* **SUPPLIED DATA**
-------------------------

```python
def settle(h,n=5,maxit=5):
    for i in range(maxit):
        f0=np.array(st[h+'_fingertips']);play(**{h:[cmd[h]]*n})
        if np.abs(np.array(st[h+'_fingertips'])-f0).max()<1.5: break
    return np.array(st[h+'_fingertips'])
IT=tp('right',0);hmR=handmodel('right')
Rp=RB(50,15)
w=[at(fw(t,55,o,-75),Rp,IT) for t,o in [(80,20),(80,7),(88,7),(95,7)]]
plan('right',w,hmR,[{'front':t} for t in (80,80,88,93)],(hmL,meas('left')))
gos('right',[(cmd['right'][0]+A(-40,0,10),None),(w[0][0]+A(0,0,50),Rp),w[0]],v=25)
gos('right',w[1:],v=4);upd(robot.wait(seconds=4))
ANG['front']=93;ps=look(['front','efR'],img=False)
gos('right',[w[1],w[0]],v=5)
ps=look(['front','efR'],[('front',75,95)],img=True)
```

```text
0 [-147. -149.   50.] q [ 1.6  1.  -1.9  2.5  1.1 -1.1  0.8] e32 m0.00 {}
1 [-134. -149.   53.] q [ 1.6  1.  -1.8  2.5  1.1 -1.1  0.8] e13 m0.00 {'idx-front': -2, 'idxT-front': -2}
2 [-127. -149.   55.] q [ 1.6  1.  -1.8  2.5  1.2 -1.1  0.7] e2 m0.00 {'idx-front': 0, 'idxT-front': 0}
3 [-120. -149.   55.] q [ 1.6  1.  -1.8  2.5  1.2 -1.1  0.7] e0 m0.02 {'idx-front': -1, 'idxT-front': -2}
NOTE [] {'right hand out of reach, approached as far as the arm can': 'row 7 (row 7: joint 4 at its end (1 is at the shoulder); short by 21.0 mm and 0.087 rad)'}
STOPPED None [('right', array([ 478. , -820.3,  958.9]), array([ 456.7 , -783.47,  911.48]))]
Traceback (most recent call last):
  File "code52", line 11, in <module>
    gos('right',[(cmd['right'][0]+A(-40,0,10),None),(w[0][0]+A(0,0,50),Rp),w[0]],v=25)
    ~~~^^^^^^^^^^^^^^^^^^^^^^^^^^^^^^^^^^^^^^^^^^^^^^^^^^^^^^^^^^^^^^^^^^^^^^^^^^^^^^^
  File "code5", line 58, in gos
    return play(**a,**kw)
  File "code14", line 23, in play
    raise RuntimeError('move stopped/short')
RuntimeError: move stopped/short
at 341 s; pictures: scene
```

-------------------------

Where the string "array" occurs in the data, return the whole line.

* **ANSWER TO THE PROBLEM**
        f0=np.array(st[h+'_fingertips']);play(**{h:[cmd[h]]*n})
        if np.abs(np.array(st[h+'_fingertips'])-f0).max()<1.5: break
    return np.array(st[h+'_fingertips'])
STOPPED None [('right', array([ 478. , -820.3,  958.9]), array([ 456.7 , -783.47,  911.48]))]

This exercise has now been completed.